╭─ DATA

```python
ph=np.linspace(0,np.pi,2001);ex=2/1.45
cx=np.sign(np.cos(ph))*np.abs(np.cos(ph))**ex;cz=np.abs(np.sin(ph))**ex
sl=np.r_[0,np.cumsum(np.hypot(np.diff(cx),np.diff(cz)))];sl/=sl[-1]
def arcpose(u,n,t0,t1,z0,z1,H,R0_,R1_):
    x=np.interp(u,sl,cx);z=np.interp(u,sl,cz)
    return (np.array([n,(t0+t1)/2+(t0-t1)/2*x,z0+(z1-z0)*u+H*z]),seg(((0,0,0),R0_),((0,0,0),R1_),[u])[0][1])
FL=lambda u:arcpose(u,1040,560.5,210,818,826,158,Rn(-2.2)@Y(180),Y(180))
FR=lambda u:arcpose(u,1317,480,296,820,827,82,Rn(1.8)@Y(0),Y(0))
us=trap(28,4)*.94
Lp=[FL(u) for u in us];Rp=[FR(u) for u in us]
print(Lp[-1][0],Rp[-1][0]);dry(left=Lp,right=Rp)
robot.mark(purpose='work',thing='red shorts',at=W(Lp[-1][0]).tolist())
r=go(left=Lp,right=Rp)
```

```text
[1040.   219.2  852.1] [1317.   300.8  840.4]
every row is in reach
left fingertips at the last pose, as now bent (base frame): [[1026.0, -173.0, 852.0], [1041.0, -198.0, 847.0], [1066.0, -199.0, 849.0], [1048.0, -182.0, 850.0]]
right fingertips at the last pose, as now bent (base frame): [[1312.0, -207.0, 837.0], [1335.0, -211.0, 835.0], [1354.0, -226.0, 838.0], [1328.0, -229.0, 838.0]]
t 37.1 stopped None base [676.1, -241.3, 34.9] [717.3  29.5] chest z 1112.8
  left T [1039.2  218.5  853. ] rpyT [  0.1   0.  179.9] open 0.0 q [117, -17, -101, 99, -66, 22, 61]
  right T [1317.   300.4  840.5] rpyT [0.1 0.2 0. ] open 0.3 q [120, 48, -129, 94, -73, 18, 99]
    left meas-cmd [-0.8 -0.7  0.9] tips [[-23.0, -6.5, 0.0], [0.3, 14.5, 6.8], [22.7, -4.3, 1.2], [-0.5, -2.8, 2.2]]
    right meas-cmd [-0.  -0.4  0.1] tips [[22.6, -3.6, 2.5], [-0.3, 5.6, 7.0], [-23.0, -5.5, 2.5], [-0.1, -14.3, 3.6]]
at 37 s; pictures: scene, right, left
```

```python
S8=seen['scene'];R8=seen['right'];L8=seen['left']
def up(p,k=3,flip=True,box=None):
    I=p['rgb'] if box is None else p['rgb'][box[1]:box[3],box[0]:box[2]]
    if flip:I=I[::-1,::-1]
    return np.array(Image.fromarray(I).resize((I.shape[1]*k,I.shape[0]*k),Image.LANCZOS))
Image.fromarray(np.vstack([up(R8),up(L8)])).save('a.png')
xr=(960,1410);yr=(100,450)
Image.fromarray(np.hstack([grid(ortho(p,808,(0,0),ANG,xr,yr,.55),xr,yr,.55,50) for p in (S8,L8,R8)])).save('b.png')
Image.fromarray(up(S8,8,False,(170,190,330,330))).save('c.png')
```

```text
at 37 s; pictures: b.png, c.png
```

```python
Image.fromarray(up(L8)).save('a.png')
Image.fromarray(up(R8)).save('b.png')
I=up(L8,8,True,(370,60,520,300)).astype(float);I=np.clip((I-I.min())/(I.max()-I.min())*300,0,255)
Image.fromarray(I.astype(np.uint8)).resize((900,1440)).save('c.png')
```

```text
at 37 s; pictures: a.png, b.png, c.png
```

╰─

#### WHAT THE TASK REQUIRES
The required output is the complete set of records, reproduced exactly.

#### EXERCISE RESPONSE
```python
ph=np.linspace(0,np.pi,2001);ex=2/1.45
cx=np.sign(np.cos(ph))*np.abs(np.cos(ph))**ex;cz=np.abs(np.sin(ph))**ex
sl=np.r_[0,np.cumsum(np.hypot(np.diff(cx),np.diff(cz)))];sl/=sl[-1]
def arcpose(u,n,t0,t1,z0,z1,H,R0_,R1_):
    x=np.interp(u,sl,cx);z=np.interp(u,sl,cz)
    return (np.array([n,(t0+t1)/2+(t0-t1)/2*x,z0+(z1-z0)*u+H*z]),seg(((0,0,0),R0_),((0,0,0),R1_),[u])[0][1])
FL=lambda u:arcpose(u,1040,560.5,210,818,826,158,Rn(-2.2)@Y(180),Y(180))
FR=lambda u:arcpose(u,1317,480,296,820,827,82,Rn(1.8)@Y(0),Y(0))
us=trap(28,4)*.94
Lp=[FL(u) for u in us];Rp=[FR(u) for u in us]
print(Lp[-1][0],Rp[-1][0]);dry(left=Lp,right=Rp)
robot.mark(purpose='work',thing='red shorts',at=W(Lp[-1][0]).tolist())
r=go(left=Lp,right=Rp)
```

```text
[1040.   219.2  852.1] [1317.   300.8  840.4]
every row is in reach
left fingertips at the last pose, as now bent (base frame): [[1026.0, -173.0, 852.0], [1041.0, -198.0, 847.0], [1066.0, -199.0, 849.0], [1048.0, -182.0, 850.0]]
right fingertips at the last pose, as now bent (base frame): [[1312.0, -207.0, 837.0], [1335.0, -211.0, 835.0], [1354.0, -226.0, 838.0], [1328.0, -229.0, 838.0]]
t 37.1 stopped None base [676.1, -241.3, 34.9] [717.3  29.5] chest z 1112.8
  left T [1039.2  218.5  853. ] rpyT [  0.1   0.  179.9] open 0.0 q [117, -17, -101, 99, -66, 22, 61]
  right T [1317.   300.4  840.5] rpyT [0.1 0.2 0. ] open 0.3 q [120, 48, -129, 94, -73, 18, 99]
    left meas-cmd [-0.8 -0.7  0.9] tips [[-23.0, -6.5, 0.0], [0.3, 14.5, 6.8], [22.7, -4.3, 1.2], [-0.5, -2.8, 2.2]]
    right meas-cmd [-0.  -0.4  0.1] tips [[22.6, -3.6, 2.5], [-0.3, 5.6, 7.0], [-23.0, -5.5, 2.5], [-0.1, -14.3, 3.6]]
at 37 s; pictures: scene, right, left
```

```python
S8=seen['scene'];R8=seen['right'];L8=seen['left']
def up(p,k=3,flip=True,box=None):
    I=p['rgb'] if box is None else p['rgb'][box[1]:box[3],box[0]:box[2]]
    if flip:I=I[::-1,::-1]
    return np.array(Image.fromarray(I).resize((I.shape[1]*k,I.shape[0]*k),Image.LANCZOS))
Image.fromarray(np.vstack([up(R8),up(L8)])).save('a.png')
xr=(960,1410);yr=(100,450)
Image.fromarray(np.hstack([grid(ortho(p,808,(0,0),ANG,xr,yr,.55),xr,yr,.55,50) for p in (S8,L8,R8)])).save('b.png')
Image.fromarray(up(S8,8,False,(170,190,330,330))).save('c.png')
```

```text
at 37 s; pictures: b.png, c.png
```

```python
Image.fromarray(up(L8)).save('a.png')
Image.fromarray(up(R8)).save('b.png')
I=up(L8,8,True,(370,60,520,300)).astype(float);I=np.clip((I-I.min())/(I.max()-I.min())*300,0,255)
Image.fromarray(I.astype(np.uint8)).resize((900,1440)).save('c.png')
```

```text
at 37 s; pictures: a.png, b.png, c.png
```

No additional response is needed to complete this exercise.